So, Why the Humble Morning Glory?

In Praise of Ephemeral Glory

There is a simple, and unpoetic I suppose, answer to why the first of my Geometric Kimono Suite was named A Morning Glory.

No one has asked, perhaps because the flat disks do not look much like Ipomea purpurea, the common morning glory. The inspiration is that growing up the flowers I most admired were both blue. One could be gathered and brought indoors, Centaurea cyanus, the bachelor button, also called cornflower. They were humble flowers found even in vacant lots. I would often gather a fistful of bachelor buttons to present to my mother who would arrange them in an empty milk bottle. The little blue flowers looked lovely, lasting for days. My other favorite, the brilliant blue morning glories, could not be put into a vase. They had no stems. The cornflower and the morning glory are beautiful, simple flowers, but represented opposite ends of the spectrum when it came to fragility.

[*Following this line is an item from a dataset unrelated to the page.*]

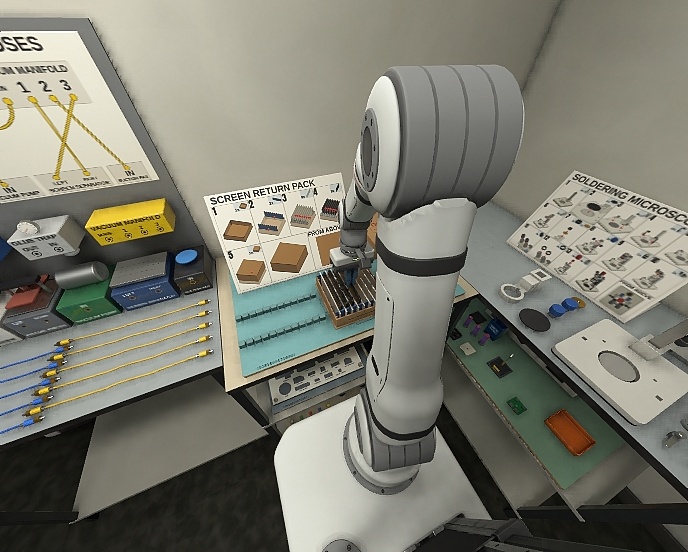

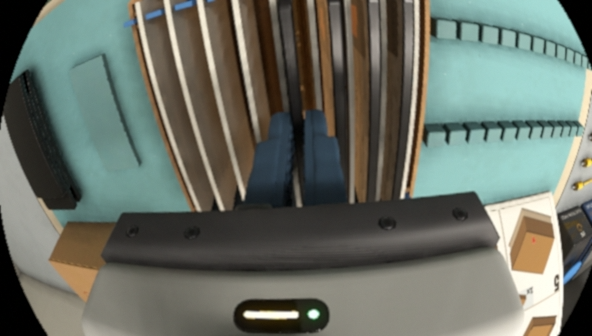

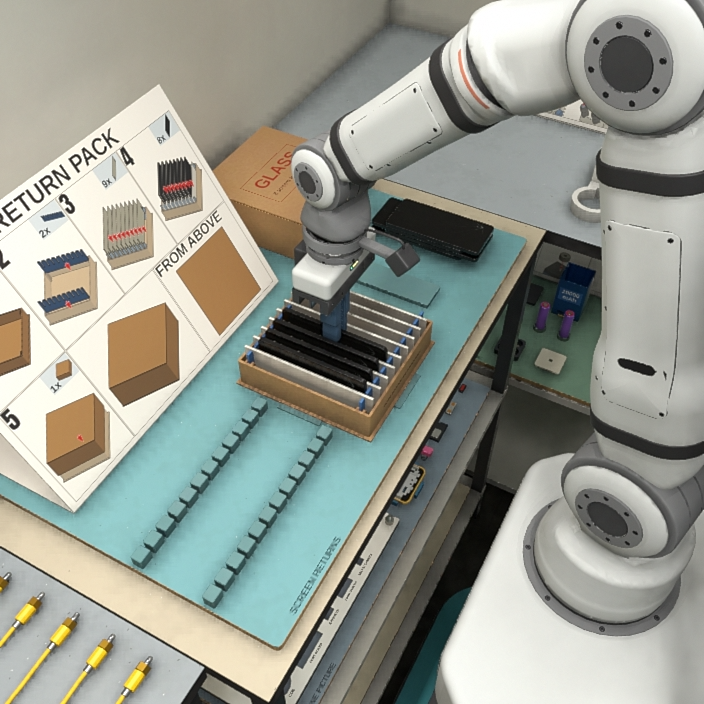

As an adult I grew both flowers near my studio, how could I not? One represented resilience, the other delicacy and impermanence. I chose the fleeting morning glory as a motif, intending to capture the transient essence and yet not paint them in any pretty way. They became ovoid-shaped elements freezing in time what can only be passing and withering in the flower garden. I do not go out of my way to make statements with flowers. In this case, however, I did take the concept of the morning glories which grew outside my studio doors and used the motif to hold onto what comes and goes.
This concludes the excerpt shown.